ENEM 2024 (Reaplicação e PPL) - Desafios para a valorização da arte de periferia no cenário cultural brasileiro
Enviada em 17/10/2025
De acordo com a Constituição Federal de 1988, é dever do Estado garantir o acesso e a valorização da cultura em todas as suas formas. Contudo, o que se observa na realidade contemporânea é o oposto do que a lei prega, posto que a falta de reconhecimento da arte periférica contribui para o crescimento da desigualdade cultural no país. Tendo em vista que o mesmo vem contribuindo para a exclusão e invisibilidade de artistas das periferias, é urgente discutir esse impasse.
A princípio, é fundamental avaliar como a baixa atuação governamental contribui para o agravamento desse problema. Segundo o pensamento de Aristóteles, a arte é uma forma de expressar a alma humana, logo, deveria ser acessível e valorizada por todos. No entanto, esse ideal se distancia da realidade brasileira, pois a ausência de políticas públicas eficazes para fomentar e divulgar a produção cultural periférica limita o alcance desses artistas. Por consequência, observa-se a marginalização de manifestações culturais legítimas, como o rap, o grafite e o slam.

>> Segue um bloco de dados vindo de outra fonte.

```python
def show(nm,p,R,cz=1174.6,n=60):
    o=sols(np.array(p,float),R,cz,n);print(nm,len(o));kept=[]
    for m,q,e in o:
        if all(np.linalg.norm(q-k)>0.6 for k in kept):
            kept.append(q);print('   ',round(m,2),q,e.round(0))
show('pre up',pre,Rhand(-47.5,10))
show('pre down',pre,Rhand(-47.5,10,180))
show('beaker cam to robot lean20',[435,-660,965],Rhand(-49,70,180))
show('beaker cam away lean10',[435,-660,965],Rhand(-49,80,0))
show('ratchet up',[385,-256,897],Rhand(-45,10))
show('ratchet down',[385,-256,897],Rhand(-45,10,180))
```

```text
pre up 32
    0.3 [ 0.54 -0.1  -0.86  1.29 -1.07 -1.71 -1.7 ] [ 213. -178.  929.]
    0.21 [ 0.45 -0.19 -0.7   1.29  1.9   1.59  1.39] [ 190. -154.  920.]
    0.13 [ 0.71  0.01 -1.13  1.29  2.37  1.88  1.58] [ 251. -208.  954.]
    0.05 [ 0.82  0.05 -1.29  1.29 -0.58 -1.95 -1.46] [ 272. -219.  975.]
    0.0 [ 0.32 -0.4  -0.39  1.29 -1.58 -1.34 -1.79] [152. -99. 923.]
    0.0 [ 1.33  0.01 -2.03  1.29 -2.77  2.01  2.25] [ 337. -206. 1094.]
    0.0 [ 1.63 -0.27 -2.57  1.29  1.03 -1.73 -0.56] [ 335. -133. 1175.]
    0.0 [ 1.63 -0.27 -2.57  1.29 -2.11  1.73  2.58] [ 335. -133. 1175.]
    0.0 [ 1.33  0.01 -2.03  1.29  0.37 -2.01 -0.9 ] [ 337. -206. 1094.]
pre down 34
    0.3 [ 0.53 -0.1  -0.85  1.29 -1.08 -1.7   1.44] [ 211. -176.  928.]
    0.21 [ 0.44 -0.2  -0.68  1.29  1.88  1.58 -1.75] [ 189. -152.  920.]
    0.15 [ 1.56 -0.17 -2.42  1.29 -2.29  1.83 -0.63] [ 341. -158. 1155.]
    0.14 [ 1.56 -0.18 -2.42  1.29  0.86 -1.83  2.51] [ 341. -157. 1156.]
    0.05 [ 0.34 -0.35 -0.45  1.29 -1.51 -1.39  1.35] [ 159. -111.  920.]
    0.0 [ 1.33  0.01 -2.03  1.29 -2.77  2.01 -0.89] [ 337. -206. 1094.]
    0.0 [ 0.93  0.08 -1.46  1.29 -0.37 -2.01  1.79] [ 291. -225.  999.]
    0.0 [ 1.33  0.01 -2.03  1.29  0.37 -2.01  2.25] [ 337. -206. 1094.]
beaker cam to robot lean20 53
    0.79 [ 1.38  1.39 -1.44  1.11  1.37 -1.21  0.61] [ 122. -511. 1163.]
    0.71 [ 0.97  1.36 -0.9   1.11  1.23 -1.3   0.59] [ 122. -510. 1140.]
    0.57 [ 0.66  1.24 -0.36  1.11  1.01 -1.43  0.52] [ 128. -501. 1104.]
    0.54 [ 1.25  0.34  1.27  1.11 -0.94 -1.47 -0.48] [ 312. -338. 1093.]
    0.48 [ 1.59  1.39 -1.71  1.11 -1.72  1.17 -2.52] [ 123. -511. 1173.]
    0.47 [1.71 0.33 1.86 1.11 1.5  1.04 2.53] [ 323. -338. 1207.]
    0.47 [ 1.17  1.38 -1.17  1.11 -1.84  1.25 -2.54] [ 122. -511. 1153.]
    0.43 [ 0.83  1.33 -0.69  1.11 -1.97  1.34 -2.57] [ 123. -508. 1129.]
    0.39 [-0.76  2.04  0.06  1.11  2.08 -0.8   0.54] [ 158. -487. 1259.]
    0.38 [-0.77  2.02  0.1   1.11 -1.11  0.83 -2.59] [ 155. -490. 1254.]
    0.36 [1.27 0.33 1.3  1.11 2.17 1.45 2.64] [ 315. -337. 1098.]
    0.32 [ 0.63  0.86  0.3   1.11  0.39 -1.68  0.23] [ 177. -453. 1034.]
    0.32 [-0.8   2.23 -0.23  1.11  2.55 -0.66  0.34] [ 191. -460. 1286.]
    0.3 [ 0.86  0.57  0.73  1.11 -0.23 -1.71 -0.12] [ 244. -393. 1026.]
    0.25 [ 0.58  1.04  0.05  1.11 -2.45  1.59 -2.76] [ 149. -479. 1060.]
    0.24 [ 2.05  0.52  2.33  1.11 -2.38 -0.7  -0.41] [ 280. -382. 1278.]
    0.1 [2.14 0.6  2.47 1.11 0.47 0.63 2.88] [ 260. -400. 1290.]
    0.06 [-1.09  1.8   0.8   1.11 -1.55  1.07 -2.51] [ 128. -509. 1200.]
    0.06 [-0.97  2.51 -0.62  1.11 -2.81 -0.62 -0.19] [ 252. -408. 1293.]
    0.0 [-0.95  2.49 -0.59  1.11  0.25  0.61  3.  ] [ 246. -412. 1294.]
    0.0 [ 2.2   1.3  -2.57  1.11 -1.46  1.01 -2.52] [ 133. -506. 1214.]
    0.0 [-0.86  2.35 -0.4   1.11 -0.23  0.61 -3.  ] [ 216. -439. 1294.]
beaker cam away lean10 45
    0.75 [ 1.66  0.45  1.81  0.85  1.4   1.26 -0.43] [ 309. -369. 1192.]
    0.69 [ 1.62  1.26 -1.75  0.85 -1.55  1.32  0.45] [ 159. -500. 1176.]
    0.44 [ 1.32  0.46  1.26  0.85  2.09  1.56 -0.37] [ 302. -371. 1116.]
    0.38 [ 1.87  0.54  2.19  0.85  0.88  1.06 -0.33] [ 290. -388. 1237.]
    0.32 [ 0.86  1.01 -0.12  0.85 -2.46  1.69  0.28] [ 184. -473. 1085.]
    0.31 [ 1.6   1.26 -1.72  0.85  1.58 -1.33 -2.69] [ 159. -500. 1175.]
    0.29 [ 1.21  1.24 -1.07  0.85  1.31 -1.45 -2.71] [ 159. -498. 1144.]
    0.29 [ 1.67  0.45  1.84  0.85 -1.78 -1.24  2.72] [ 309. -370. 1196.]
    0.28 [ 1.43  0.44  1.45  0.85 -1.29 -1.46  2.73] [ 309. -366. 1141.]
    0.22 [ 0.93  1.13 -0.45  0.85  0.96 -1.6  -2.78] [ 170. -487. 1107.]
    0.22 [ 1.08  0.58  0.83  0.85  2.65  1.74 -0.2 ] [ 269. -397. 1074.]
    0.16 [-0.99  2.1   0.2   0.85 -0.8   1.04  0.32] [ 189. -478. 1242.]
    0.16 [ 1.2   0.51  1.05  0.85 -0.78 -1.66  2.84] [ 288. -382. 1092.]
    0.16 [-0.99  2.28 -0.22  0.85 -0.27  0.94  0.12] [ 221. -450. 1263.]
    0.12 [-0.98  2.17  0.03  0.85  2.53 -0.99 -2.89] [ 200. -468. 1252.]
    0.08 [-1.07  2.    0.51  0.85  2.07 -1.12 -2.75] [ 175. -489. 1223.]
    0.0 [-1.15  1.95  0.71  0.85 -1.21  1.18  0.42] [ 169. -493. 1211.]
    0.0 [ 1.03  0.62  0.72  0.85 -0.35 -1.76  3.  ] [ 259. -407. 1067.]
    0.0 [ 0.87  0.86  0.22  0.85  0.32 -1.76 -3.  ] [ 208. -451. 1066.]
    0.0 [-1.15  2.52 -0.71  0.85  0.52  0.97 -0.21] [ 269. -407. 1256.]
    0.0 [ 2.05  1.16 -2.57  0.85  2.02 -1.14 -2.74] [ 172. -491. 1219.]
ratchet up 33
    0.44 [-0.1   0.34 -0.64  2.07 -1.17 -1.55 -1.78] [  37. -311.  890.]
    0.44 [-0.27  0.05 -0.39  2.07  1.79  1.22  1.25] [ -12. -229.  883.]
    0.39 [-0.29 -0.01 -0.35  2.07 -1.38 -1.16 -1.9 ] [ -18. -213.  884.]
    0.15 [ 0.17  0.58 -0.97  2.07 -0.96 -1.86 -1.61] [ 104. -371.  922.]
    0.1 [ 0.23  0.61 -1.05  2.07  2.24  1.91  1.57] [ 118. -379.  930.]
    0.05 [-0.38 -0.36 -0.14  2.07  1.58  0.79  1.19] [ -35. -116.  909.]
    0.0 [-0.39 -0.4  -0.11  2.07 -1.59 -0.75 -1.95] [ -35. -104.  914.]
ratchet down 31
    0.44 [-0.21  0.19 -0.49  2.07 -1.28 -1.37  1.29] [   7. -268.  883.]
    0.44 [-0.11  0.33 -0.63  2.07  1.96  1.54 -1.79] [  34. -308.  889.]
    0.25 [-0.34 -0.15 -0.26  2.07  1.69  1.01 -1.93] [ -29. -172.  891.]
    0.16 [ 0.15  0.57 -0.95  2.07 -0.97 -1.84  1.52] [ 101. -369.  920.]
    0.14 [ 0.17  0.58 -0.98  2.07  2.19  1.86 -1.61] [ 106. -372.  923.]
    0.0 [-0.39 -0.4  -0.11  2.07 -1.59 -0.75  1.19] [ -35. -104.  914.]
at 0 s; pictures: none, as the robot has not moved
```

Da mesma forma, a falta de espaço na mídia e nas instituições culturais deve ser avaliada, pois deriva do preconceito e da elitização do consumo artístico. A falta de segurança e investimento nas regiões periféricas faz com que muitos talentos não tenham oportunidades de formação e divulgação. De acordo com pesquisa da Fundação Getúlio Vargas (FGV), grande parte dos editais culturais ainda se concentra em regiões centrais e em artistas já consolidados. Observa-se, portanto, a manutenção de um ciclo de exclusão cultural e social.
Logo, fica evidente a necessidade de combater esse empecilho. Portanto, faz-se necessário que o Ministério da Cultura, em parceria com as prefeituras locais, crie programas de incentivo e visibilidade que financiem projetos artísticos periféricos e promovam feiras culturais nas comunidades, por meio da inclusão de cotas regionais e sociais nos editais públicos, a fim de democratizar o acesso à arte e valorizar seus criadores. Caso essa proposta seja devidamente seguida, a sociedade brasileira poderá reconhecer que a arte periférica também é expressão legítima da identidade nacional.